“Midway in our life’s journey, I went astray
from the straight road and woke to find myself
alone in a dark wood. How shall I say
what wood that was! I never saw so drear,
so rank, so arduous a wilderness!
Its very memory gives a shape to fear.”
Finding a work that combines Dante Alighieri, 19th Century Boston, Harvard University politics, Henry Wadsworth Longfellow, Oliver Wendell Holmes, James Russell Lowell and a serial killer is…well, it’s a rare find, and a rippin’ good mystery novel it makes…
The Civil War is over. The troops are returning, The Confederacy is crushed beneath the Union’s heel and Boston, the “Athens” of the North, is the epicenter of American intellectual life. In this rarified atmosphere, the Dante Club is formed. The Dante Club is a group of Boston’s finest literari: Henry Wadsworth Longfellow, Oliver Wendell Holmes, James Russell Lowell, and publisher J.T. Fields; dedicated to bringing the first American translation of Dante Aligheri’s Divine Comedy to publication. Opposed by an insular Harvard and scholars that view Dante as dangerous and foreign, The Dante Club must also face a terrifying new threat: finding a vicious serial killer that seems to be copying the punishments in The Inferno and metting them out onto some of Boston’s most prominent citizens.
Somewhat reminiscent of Umberto Eco’s The Name of the Rose (another mystery with hidden depths in a unique setting ) The Dante Club is one of those books that may be off-putting to some readers due to the “literary” nature of its subject matter but Pearl does an excellent job weaving the mystery through the prose (and the somewhat pompous and self-important posturing of some of the main characters. I’ve never met a “literary giant” in person but these guys…yeeesh.). The author presents a well-written and fascinating glimpse into some of the premier literary figures of the age, outlining the historic details of their personal struggles, ambitions and petty rivalries (E.A. Poe’s spiteful resentment of and rivalry with the Boston intellectuals of the Dante Club for instance).

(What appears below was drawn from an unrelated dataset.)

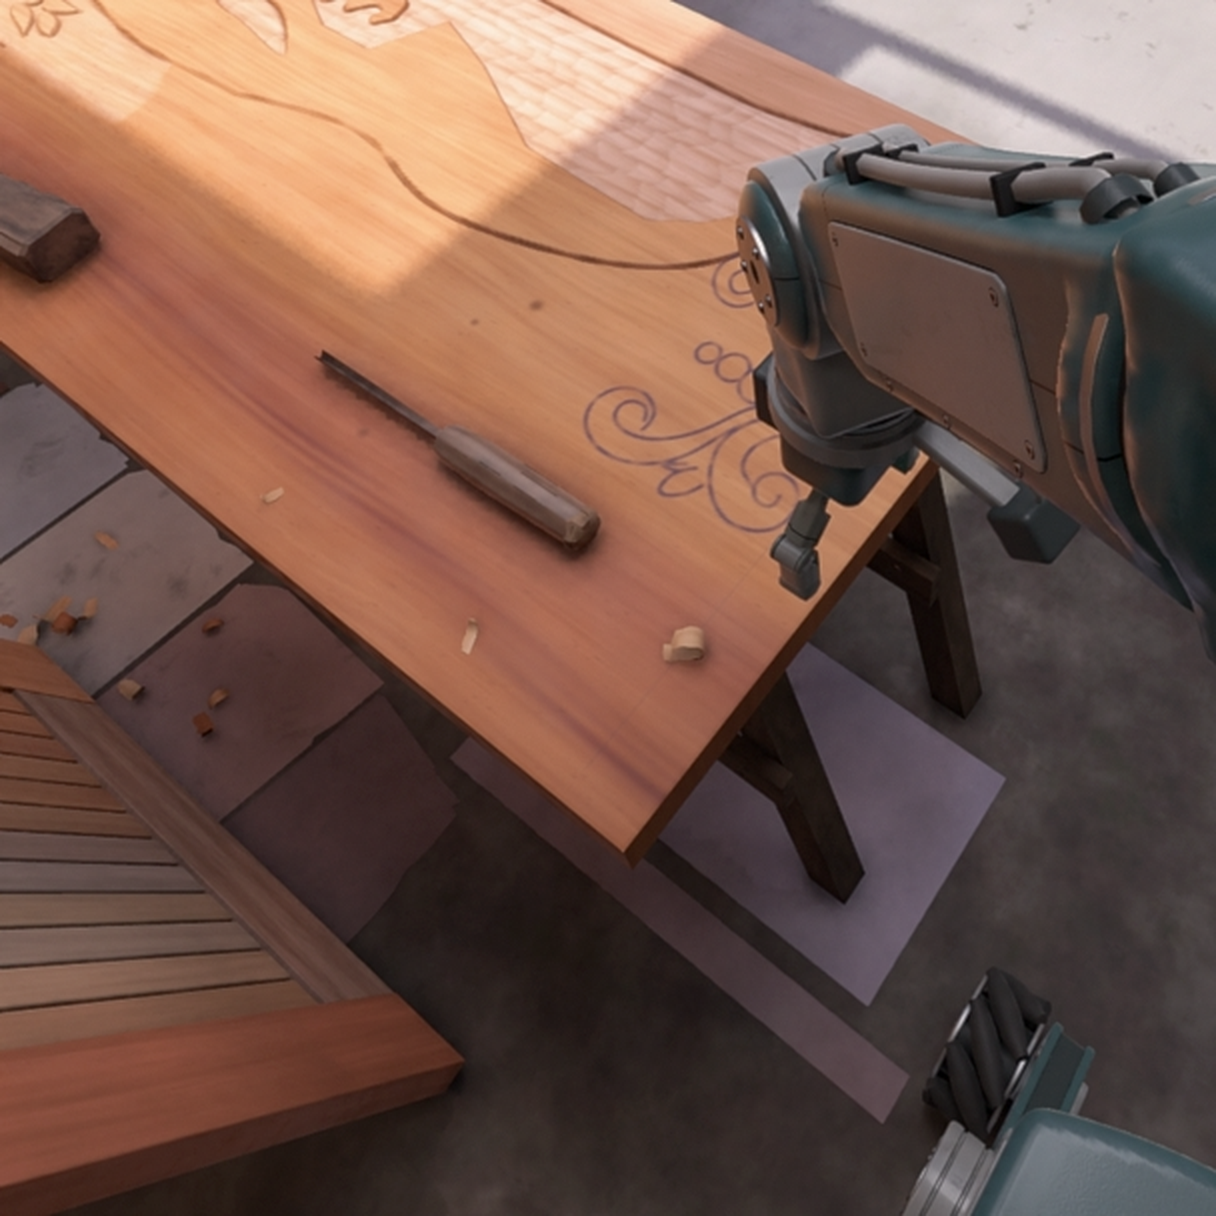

Into this worthy mix, Pearl skillfully threads a very believable and well-plotted mystery that does a very good job of catching and keeping your interest high throughout the book while dragging the literary greats on a intricate journey into their own private Hell in pursuit of the killer.

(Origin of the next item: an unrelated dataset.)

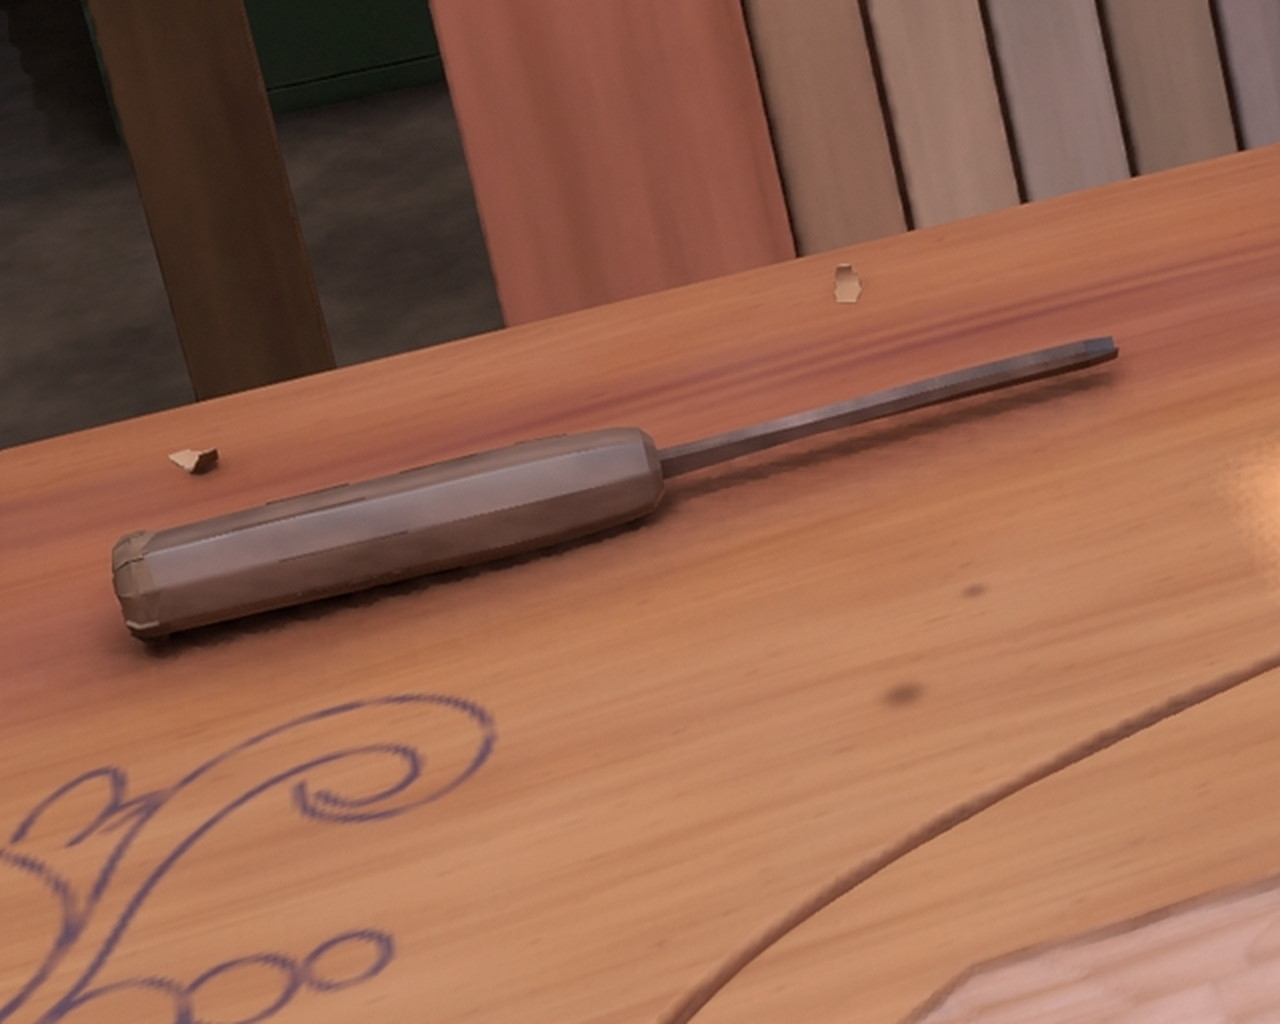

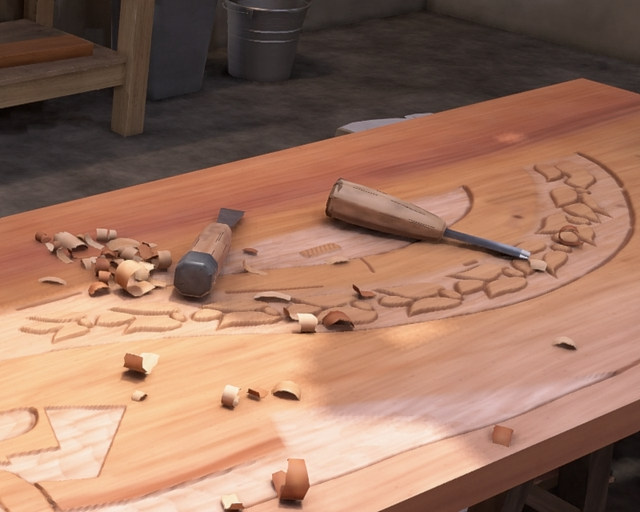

Don’t read this book expecting the usual “serial killer thriller”, it is more thoughtful, more evocative and the themes more mythic then expected. As an added bonus, the background on Dante, his life and times, and the literary structure of the Inferno is well worth a look. I hadn’t read Dante since high school but I found myself reading and re-reading the Dante quotes very attentively. Time changes all literary works for a reader and now, approaching the mid-point of my own life, it may be that Dante says new things to me that warrent a second look.
For a Sci-fi writers take on Hell, check out Larry Niven and Jerry Pournelle’s book Inferno.